When Donald Horne coined the phrase “the lucky country,” it was intended as a rebuke. Yet for those who arrived in the aftermath of the World War II, including my grandparents who were Holocaust survivors, it came to mean something else entirely: not luck, but opportunity.

Between 1945 and 1970, more than two million migrants came to Australia. They did not come for comfort. They came because this country offered something rare in a shattered world – stability, freedom, and the chance to begin again.

Holocaust survivors understood that better than most. They had seen what happens when institutions collapse, when extremism takes hold, and when the rule of law is turned against its own citizens. They arrived with little having lost everything including their families during the war, but did arrive with clarity: freedom is not an abstraction. It is the foundation of everything.

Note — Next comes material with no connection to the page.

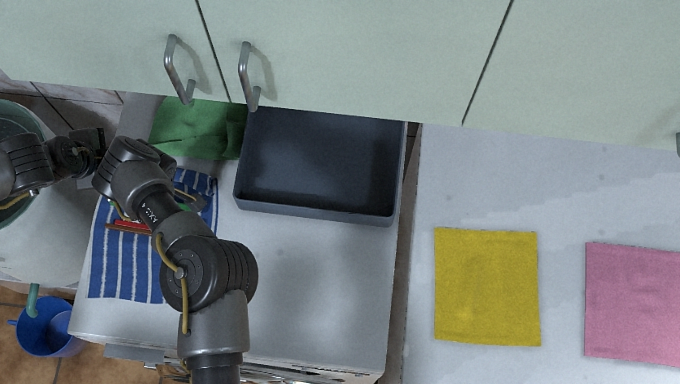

In factories, in small businesses and trades, they worked. They saved. They invested. Home ownership was not an entitlement; it was an ambition. Security was not assumed; it was earned.

By the 1960s, Australia had one of the highest home ownership rates in the world. Migrants and their children were central to that achievement. They deferred gratification, took risks, and believed, quietly but firmly that effort should lead to reward.

That belief became a culture. They passed it on to next generation and to the one after. It was a belief I grew up with.

It is that culture which now looks increasingly fragile.

Australia today is wealthier, more comfortable, and yet more uncertain of itself. There is a growing reliance on government, an expectation that security and prosperity can be managed from above rather than built from below. At the same time, productivity has fallen to some of its weakest levels in decades. This........

© The Times of Israel (Blogs)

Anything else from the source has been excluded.